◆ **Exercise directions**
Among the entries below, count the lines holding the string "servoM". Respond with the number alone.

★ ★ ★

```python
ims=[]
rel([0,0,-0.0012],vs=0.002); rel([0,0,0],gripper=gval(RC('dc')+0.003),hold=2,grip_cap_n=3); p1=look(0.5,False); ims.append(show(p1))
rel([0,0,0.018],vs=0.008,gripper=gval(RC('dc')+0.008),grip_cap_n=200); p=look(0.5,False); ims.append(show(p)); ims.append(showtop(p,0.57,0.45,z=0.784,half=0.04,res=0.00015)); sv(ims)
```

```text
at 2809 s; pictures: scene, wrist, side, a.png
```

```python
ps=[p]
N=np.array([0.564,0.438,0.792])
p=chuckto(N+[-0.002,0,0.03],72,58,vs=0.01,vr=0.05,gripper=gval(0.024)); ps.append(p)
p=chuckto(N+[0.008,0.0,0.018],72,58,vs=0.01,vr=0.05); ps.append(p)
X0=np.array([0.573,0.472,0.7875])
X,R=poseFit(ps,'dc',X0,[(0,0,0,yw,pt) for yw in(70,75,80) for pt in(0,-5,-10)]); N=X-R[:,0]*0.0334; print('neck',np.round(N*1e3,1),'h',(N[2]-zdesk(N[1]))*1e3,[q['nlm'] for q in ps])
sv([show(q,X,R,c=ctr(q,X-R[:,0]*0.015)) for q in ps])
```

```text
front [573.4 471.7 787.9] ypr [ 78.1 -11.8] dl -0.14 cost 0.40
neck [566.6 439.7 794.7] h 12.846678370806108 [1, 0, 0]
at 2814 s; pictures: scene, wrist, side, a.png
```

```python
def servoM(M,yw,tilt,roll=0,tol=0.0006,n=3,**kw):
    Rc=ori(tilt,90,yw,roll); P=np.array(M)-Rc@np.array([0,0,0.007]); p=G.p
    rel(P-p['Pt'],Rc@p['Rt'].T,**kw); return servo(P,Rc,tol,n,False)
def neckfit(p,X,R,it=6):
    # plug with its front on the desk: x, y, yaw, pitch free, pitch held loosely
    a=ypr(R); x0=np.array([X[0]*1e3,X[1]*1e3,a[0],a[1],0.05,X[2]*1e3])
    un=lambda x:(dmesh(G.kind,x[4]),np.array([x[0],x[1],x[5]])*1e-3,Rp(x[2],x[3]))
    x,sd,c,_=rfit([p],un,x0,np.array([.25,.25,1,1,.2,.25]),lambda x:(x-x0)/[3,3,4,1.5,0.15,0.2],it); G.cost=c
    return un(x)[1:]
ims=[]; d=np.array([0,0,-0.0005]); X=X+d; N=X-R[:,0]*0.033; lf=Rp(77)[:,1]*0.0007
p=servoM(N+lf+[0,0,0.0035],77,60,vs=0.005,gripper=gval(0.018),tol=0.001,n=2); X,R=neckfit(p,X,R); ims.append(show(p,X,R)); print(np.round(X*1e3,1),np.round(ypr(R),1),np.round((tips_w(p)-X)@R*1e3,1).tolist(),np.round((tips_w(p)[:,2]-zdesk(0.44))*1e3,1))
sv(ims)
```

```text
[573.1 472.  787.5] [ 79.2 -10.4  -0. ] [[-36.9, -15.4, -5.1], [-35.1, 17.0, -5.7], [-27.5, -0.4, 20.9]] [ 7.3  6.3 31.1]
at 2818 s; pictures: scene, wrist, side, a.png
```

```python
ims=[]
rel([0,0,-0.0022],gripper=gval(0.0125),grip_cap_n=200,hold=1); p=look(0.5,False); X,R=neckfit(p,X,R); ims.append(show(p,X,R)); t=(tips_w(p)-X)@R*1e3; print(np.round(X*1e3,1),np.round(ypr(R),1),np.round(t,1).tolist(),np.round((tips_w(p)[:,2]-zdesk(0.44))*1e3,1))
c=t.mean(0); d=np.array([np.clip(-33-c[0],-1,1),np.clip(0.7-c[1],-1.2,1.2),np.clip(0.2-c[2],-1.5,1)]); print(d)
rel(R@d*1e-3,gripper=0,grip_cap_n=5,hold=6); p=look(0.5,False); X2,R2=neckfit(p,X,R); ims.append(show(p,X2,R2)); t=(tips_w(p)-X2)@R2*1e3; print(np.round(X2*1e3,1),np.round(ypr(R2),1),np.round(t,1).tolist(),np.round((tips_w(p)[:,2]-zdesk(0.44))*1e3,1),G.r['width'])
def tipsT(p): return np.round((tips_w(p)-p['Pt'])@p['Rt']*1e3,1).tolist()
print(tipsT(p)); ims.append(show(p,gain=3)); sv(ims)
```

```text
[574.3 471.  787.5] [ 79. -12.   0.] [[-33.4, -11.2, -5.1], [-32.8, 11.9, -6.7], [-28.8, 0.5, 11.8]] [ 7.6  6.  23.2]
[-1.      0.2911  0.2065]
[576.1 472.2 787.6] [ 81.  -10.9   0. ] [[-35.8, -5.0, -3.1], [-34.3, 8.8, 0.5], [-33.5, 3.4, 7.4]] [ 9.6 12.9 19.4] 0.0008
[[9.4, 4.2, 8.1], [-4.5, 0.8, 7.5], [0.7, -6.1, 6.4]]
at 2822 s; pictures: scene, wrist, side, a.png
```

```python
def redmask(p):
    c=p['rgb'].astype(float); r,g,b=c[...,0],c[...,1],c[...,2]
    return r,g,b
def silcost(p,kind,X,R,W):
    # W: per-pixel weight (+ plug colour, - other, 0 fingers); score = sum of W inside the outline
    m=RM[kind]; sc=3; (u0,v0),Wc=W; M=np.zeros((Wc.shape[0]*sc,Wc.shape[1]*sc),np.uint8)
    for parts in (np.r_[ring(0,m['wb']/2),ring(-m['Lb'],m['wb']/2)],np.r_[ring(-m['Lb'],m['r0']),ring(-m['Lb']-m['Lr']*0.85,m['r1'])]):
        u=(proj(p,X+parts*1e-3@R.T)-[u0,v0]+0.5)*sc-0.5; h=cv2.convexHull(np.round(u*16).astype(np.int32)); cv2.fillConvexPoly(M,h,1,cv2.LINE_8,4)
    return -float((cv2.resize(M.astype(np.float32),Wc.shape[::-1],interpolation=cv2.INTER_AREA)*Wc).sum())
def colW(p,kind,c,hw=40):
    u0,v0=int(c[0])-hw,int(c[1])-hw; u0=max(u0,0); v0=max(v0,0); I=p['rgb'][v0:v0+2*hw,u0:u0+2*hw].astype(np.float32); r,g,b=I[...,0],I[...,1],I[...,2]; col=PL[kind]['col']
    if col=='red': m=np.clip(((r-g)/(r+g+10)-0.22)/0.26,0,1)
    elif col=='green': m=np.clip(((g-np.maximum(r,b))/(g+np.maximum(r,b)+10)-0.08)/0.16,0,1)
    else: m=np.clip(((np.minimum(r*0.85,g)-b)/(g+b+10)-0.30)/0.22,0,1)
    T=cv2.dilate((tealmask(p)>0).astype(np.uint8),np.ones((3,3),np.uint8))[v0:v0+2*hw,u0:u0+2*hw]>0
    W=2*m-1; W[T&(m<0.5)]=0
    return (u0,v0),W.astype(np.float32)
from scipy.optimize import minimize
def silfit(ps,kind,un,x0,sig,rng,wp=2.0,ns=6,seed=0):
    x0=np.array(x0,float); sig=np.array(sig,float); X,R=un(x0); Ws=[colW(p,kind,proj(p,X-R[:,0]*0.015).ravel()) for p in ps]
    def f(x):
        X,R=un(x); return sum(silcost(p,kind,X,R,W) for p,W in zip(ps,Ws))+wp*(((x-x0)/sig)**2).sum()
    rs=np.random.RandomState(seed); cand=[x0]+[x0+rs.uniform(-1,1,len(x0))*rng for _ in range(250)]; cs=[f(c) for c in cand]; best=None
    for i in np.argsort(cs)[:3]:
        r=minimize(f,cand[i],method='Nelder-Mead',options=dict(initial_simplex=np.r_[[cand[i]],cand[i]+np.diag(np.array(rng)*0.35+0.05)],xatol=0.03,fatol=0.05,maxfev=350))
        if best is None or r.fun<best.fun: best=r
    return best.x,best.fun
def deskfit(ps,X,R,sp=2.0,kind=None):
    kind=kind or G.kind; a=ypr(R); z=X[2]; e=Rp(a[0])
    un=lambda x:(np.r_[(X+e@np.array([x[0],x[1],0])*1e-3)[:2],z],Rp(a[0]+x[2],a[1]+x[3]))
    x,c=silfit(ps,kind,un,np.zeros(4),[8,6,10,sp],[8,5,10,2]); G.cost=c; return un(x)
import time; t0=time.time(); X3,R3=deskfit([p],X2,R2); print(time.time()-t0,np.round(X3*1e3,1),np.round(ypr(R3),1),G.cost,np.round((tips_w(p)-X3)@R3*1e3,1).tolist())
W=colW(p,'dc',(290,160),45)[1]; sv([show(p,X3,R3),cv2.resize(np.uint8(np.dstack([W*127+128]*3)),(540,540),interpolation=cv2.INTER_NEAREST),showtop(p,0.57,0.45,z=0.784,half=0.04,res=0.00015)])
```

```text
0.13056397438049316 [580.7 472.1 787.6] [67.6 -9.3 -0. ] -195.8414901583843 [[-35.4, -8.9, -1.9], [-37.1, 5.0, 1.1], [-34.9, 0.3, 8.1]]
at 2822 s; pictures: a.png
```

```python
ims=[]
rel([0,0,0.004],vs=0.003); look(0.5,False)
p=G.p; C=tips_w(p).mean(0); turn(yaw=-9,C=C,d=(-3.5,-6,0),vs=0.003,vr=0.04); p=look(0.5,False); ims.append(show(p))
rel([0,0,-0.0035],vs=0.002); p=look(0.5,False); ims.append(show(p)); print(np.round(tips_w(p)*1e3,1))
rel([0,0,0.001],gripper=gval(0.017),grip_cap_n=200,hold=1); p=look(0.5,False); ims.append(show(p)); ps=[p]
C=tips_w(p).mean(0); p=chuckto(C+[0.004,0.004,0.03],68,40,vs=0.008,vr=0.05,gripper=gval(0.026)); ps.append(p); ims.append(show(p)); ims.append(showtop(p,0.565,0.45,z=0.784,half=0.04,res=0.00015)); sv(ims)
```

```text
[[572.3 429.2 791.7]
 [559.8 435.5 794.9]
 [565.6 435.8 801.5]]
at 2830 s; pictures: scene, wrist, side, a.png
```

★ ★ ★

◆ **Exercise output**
2